Por eso queremos hacer referencia al Tour de Francia del año 1947, que volvió a ponerse en activo tras la finalización definitiva de la Segunda Guerra Mundial que asoló el territorio francés y el resto de Europa.
Los organizadores galos, luchando contra viento y marea, no cesaron en su empeño de poner de nuevo en órbita la histórica e importante competición por etapas, el máximo acontecimiento ciclista de siempre. Había la necesidad de hacer olvidar las ingratitudes que nos deparó una guerra bélica cruenta y sin concesiones, llena de muertes en ambos contendientes enfrentados sin piedad.
El golpe de teatro protagonizado por Robic
Quedaba pendiente la última etapa Caen-París, la vigésimo primera. Figuraba como líder el italiano Pierre Brambilla, afincado de tiempo en Francia, que se ganaba la vida ejerciendo de albañil.
Era un ciclista fornido con una voluntad de hierro que no se rendía así como así a los acontecimientos adversos.
En la citada jornada el bretón Jean Robic, así se llamaba, con su diminuta e inconfundible figura, atacó de firme en la cuesta denominada Bon-secours, situada a 140 kilómetros de la capital francesa. Le secundó en la escaramuza y en el esfuerzo otro compatriota suyo, su compañero de fatigas apellidado Edouard Fachleitner.
El pelotón quedó en consecuencia totalmente diseminado en varios grupos. Cada cual trató de salvarse como pudo ante el naufragio general vivido con particular rudeza. La etapa al final la ganó el belga Alberic Schotte.
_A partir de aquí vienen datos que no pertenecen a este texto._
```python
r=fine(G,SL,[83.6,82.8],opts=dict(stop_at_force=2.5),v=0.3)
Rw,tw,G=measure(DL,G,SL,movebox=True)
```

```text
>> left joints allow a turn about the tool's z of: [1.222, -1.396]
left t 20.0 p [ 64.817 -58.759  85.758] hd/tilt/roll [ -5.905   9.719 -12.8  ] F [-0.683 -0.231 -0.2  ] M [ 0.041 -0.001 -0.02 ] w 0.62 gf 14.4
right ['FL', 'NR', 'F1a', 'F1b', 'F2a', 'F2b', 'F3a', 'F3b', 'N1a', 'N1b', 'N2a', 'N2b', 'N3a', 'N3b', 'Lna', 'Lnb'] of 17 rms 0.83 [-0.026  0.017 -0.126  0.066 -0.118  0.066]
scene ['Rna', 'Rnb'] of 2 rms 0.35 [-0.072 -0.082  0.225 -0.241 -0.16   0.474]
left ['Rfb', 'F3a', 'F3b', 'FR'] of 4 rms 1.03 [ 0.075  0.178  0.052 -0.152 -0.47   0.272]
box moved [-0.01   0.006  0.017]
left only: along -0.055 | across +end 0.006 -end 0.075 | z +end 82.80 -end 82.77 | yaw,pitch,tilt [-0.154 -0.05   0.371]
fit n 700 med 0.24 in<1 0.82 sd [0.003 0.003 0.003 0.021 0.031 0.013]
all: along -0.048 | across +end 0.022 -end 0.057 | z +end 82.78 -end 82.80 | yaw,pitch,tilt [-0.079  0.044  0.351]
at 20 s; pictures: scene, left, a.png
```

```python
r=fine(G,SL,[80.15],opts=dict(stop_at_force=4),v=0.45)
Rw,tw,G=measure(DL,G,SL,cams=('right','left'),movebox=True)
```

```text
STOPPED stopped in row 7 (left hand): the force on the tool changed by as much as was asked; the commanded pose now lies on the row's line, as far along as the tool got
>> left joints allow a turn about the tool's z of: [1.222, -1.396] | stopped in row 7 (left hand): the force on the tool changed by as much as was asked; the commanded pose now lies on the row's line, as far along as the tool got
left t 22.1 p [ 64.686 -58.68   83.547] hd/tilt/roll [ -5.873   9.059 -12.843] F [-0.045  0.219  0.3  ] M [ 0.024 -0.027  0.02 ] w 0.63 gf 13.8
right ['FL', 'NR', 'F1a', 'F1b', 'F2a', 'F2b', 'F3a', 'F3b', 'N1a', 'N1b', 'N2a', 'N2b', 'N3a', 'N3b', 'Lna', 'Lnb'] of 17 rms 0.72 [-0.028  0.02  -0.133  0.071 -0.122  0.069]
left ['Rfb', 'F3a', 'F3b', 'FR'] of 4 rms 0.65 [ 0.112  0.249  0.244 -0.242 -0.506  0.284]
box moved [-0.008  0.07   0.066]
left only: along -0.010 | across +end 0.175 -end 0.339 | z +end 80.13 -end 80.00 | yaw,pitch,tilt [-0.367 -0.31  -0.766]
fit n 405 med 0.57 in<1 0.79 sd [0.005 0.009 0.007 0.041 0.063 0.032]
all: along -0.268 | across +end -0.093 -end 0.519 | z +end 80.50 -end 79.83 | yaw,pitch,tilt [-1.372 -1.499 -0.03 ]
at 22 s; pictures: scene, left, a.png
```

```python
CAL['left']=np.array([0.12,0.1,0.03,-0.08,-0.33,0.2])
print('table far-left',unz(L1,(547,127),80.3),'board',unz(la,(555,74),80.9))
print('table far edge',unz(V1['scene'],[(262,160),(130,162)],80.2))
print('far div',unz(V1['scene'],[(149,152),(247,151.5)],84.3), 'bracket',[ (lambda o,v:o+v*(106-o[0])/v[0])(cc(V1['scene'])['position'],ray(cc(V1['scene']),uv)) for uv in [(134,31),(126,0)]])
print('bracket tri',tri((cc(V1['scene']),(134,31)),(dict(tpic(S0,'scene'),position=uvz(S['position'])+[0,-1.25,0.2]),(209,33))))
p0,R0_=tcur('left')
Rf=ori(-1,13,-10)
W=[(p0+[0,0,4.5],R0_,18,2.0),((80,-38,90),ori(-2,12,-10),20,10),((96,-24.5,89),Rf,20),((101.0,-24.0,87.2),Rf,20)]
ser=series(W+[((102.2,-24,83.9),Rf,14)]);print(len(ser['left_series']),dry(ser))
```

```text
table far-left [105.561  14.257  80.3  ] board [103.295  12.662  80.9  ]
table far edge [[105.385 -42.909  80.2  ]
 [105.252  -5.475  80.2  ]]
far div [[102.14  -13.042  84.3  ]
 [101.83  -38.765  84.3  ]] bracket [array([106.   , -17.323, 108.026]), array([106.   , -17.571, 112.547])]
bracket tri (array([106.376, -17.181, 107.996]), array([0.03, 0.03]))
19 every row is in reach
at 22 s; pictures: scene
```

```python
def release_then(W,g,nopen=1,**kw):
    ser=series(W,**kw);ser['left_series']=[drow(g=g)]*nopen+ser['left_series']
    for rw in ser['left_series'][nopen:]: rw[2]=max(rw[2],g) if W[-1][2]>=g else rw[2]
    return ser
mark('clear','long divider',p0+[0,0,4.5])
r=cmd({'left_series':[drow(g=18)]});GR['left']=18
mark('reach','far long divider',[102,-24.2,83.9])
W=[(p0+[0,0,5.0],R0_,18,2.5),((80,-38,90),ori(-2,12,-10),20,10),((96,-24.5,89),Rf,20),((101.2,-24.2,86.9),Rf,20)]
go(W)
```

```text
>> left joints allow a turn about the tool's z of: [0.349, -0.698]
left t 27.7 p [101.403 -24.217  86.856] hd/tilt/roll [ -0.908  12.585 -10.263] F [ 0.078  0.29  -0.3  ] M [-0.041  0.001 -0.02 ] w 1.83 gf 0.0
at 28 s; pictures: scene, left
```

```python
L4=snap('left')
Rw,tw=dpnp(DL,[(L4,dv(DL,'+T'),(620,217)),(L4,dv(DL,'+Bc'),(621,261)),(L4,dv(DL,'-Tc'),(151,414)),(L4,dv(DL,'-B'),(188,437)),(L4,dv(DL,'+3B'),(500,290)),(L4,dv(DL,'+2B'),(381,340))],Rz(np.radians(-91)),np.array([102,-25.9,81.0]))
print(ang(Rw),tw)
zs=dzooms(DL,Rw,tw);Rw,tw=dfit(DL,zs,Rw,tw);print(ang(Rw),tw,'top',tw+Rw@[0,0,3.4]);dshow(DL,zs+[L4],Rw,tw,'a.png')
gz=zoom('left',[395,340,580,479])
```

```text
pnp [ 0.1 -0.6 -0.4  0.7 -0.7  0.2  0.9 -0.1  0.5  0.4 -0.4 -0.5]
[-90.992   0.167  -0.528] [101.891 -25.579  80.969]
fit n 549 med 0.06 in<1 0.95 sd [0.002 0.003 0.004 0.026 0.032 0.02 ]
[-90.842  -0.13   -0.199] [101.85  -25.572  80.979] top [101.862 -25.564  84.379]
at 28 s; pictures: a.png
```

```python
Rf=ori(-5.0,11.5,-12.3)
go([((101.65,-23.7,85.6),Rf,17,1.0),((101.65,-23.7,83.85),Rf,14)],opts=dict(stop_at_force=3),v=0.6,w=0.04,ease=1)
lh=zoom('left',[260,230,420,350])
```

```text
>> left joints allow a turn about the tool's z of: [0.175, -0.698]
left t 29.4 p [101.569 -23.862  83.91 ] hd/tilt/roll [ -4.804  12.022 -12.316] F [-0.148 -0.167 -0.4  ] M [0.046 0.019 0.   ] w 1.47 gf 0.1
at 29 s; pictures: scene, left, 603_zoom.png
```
Pero el gran triunfador fue el pequeño Robic, que gracias a su inesperado ataque pudo enfundarse con todas las de la ley la casaca amarilla de líder en la misma París, en el famoso Parque de los Príncipes, sin haber tenido el honor de haberla lucido en el transcurso de todas las anteriores etapas de que constaba el Tour.
Toda la gloria fue para él ante la mirada atónita de miles y miles de aficionados que aplaudieron su improvisado cometido y su apurada decisión fraguada a última hora.
Caso inédito el vivido en aquel Tour. Jean Robic, curiosidad aparte, fue considerado como regional bretón, cuando en realidad había nacido en la localidad de Condé-lès-Vouziers, colindante a las Ardenas, no lejos de la frontera con Bélgica.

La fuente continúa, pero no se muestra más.